This article covers four critical ingredients that produce stellar products, services, and customer relationships. You can boost your product and service value to a level that truly "wows" customers by doing the following things:

1. Researching your audience's needs.

Creating impeccable results begins with the approach you take toward researching what your customers or prospects want and need. Developing successful offerings then involves incorporating what you learn into solutions they want to buy. Where and how you derive your product and service design requirements can hugely influence the success of your offerings, and extends beyond product design into the entire customer experience.

Ways to research what matters to your audience's success include the use of interviews and needs assessments, mining the information in your customer database, and probing customer headaches via support calls and surveys.

2. Making your offerings safe, reliable, and easy to use.

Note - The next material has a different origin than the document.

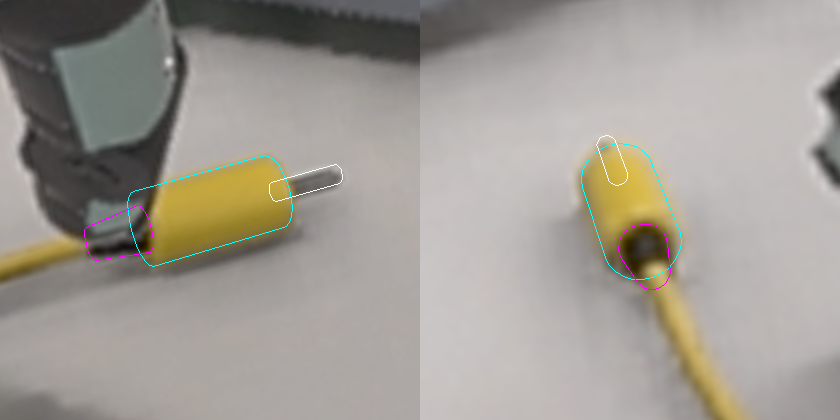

Many elements contribute to making a product or service friendly and intuitive. Two factors that strongly influence the success of your offerings are 1) how simple the features and interface are, and 2) how much support your offerings give customers for achieving real-life goals. Many companies mistakenly believe that perpetually adding fancy features will increase customer satisfaction. In reality, complexity can backfire and actually keep customers from achieving success.

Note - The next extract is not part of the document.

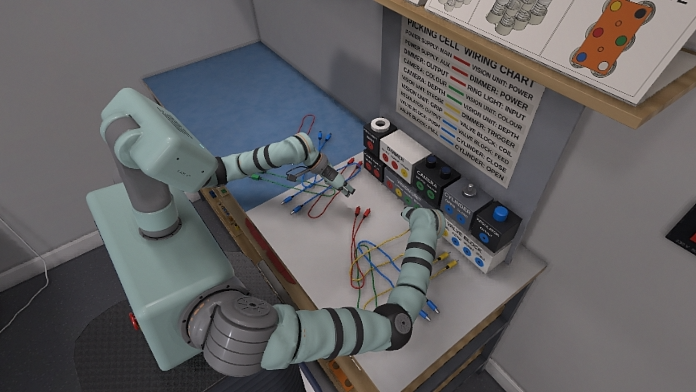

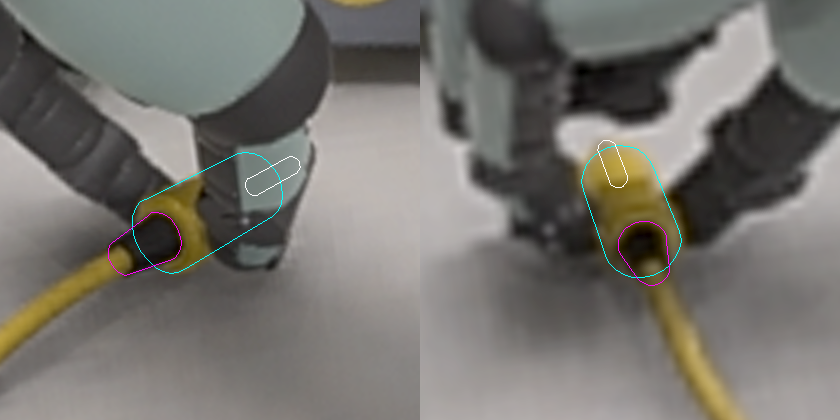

If you already have a product or service, before you release the next version, perform a difficulty analysis by asking:

-- Does the system guide people in achieving their real-world goals?
-- Have you prevented all unnecessary options and features from creeping in?
-- Have you automated or kept to a bare minimum all tedious setup?
-- Have you performed a "hassle hunt" to remove known customer annoyances?

Depending on the answers, you might need to add more guidance, simplify the design, or hide complexity more elegantly.

3. Testing and evaluating your offerings.

Do you have a way to tell whether your offerings achieve exactly what both you and your customers expect? Are your products and services confusion-free, even if they carry out complicated tasks? How well do they perform their intended actions? By using powerful testing and evaluation techniques, you can reveal the answers in a systematic way.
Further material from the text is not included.